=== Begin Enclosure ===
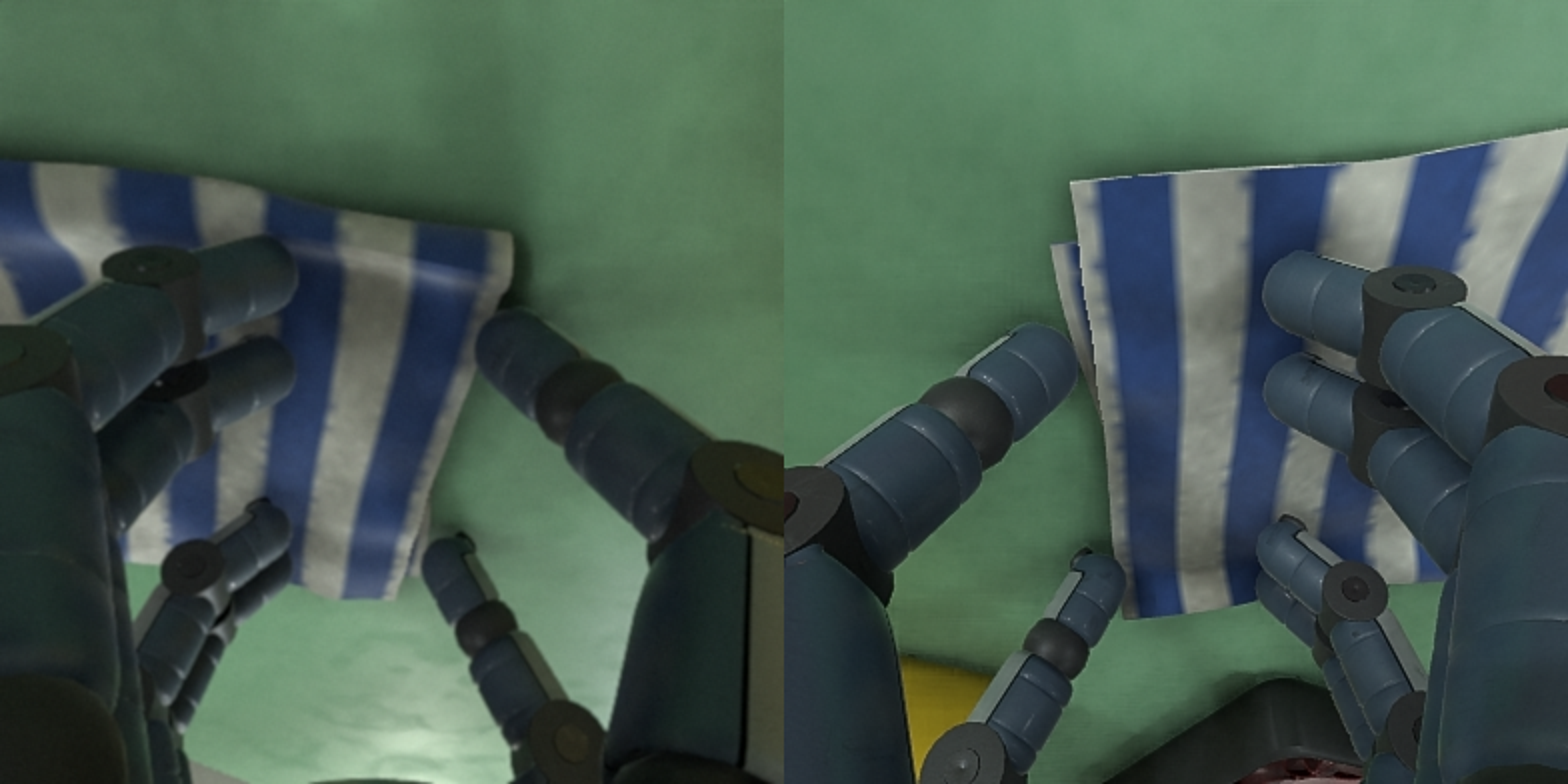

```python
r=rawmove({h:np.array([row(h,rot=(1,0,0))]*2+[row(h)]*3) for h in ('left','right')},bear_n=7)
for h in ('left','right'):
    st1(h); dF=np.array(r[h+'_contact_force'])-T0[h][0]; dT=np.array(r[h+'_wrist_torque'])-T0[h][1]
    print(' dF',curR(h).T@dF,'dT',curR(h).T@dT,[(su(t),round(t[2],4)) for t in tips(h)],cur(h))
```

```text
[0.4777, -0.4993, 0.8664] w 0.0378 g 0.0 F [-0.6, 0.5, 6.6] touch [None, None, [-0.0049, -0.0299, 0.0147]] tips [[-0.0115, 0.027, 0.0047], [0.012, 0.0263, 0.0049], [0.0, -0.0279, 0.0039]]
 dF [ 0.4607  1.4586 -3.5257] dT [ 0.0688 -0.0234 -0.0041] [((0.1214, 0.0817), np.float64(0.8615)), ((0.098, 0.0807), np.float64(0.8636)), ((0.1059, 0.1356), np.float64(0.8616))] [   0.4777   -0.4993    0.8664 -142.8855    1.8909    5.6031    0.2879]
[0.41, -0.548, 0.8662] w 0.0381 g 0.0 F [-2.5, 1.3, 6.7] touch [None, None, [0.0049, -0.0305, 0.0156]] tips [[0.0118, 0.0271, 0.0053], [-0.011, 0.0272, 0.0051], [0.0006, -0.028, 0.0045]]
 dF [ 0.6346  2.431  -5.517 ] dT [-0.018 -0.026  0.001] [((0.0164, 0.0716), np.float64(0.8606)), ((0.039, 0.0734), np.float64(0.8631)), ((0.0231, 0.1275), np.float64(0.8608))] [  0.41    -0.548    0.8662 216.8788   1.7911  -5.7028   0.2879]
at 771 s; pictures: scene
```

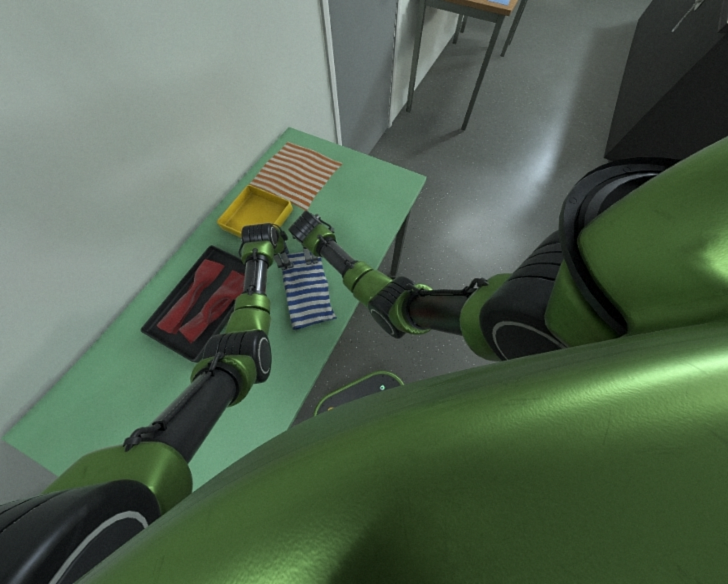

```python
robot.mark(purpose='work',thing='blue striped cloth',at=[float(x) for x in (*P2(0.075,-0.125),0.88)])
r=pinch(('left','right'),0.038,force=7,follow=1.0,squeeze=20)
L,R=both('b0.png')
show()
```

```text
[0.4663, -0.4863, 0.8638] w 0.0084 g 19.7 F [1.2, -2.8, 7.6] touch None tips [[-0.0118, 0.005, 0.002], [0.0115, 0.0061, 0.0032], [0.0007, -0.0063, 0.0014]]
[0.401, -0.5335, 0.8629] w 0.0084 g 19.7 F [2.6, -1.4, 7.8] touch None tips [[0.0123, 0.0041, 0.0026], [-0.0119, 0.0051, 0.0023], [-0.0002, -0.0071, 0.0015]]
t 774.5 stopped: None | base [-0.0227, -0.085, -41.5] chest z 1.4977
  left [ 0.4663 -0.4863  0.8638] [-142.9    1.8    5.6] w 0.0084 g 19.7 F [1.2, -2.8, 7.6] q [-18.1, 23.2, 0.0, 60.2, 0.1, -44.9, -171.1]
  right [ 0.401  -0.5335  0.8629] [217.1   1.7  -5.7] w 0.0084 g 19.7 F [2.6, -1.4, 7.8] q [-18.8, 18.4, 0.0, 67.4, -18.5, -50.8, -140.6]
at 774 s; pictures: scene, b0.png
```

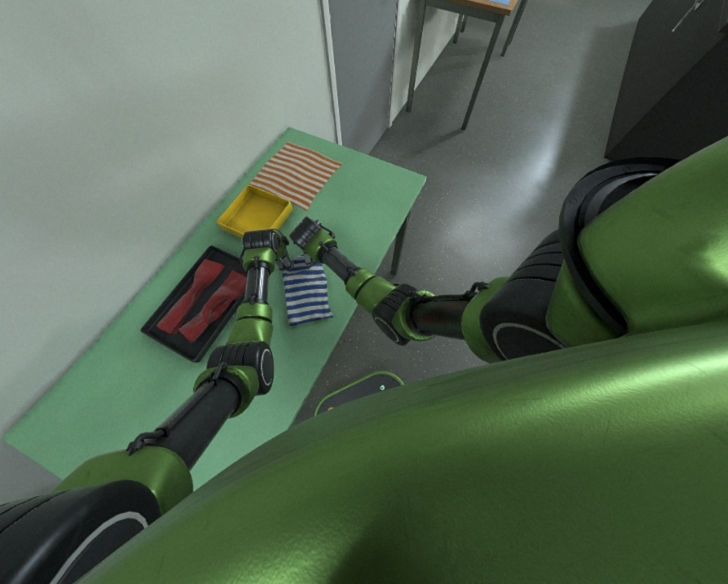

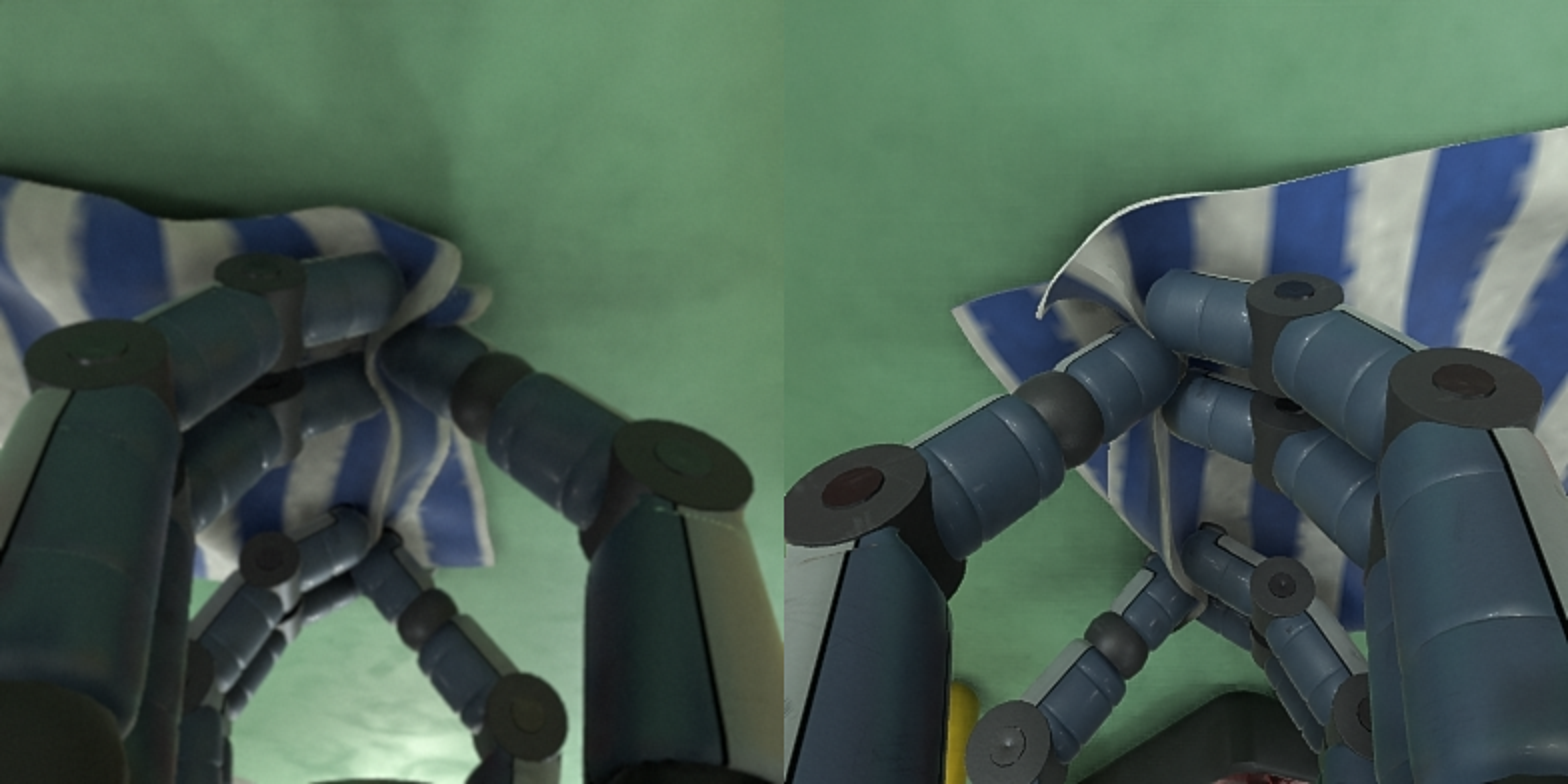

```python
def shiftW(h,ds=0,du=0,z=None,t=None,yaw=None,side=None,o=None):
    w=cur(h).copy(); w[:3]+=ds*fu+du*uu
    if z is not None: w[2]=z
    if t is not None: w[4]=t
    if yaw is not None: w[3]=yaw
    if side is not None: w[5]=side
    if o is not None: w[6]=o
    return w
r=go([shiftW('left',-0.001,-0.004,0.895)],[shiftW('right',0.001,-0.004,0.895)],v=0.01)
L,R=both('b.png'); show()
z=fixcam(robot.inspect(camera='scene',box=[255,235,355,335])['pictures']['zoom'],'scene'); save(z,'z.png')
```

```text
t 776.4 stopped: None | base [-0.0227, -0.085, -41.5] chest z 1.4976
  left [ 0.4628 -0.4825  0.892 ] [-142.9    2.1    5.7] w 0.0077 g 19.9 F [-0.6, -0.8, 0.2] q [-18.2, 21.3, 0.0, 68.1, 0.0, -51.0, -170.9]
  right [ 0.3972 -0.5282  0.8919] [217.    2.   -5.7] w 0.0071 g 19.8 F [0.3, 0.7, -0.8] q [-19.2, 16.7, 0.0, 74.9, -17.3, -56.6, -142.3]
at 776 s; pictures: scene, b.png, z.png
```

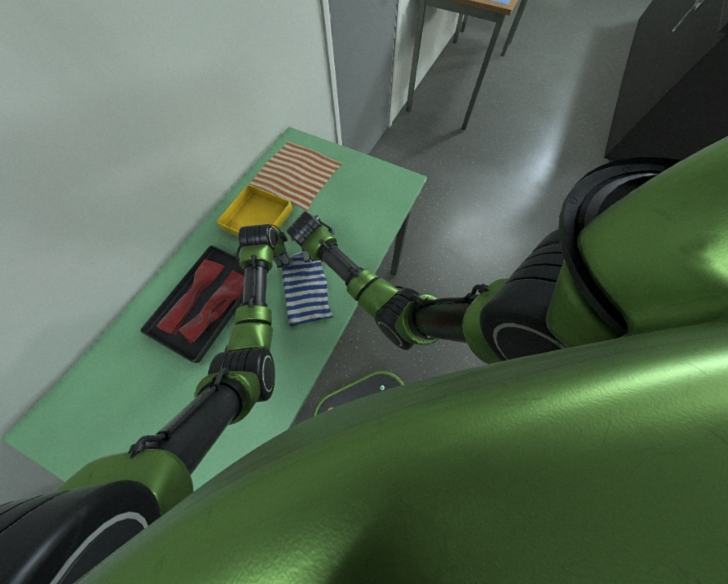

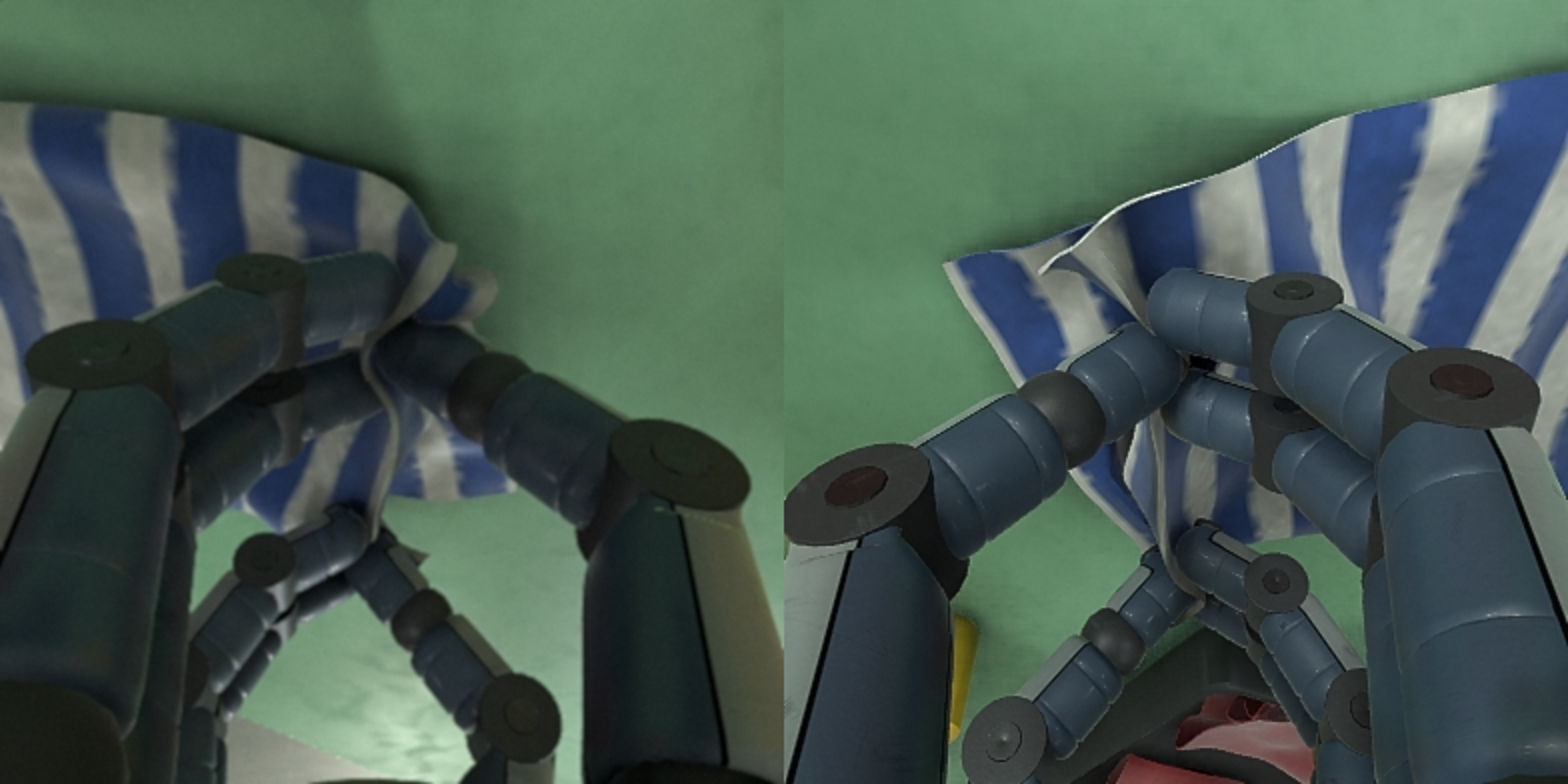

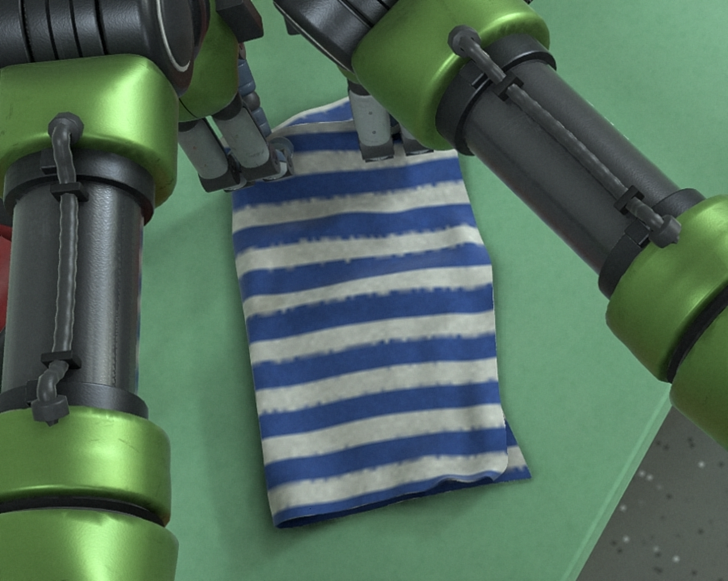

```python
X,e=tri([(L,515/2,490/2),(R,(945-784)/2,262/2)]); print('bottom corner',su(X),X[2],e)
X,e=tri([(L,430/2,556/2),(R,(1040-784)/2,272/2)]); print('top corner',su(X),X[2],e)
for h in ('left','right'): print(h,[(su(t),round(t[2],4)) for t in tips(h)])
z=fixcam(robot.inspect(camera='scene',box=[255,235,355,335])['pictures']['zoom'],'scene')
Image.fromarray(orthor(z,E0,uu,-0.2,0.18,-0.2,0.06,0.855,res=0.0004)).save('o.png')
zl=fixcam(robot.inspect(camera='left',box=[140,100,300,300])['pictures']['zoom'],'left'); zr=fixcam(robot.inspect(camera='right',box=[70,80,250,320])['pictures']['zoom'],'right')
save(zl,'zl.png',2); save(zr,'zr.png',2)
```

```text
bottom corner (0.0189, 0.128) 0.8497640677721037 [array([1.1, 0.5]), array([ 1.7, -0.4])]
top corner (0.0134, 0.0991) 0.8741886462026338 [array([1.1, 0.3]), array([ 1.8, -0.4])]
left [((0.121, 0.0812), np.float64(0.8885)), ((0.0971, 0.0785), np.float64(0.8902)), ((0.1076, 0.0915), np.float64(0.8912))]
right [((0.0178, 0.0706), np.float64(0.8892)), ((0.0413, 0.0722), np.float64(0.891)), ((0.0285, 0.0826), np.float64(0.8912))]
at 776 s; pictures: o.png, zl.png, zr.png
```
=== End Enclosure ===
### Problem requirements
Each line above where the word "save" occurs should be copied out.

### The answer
z=fixcam(robot.inspect(camera='scene',box=[255,235,355,335])['pictures']['zoom'],'scene'); save(z,'z.png')
Image.fromarray(orthor(z,E0,uu,-0.2,0.18,-0.2,0.06,0.855,res=0.0004)).save('o.png')
save(zl,'zl.png',2); save(zr,'zr.png',2)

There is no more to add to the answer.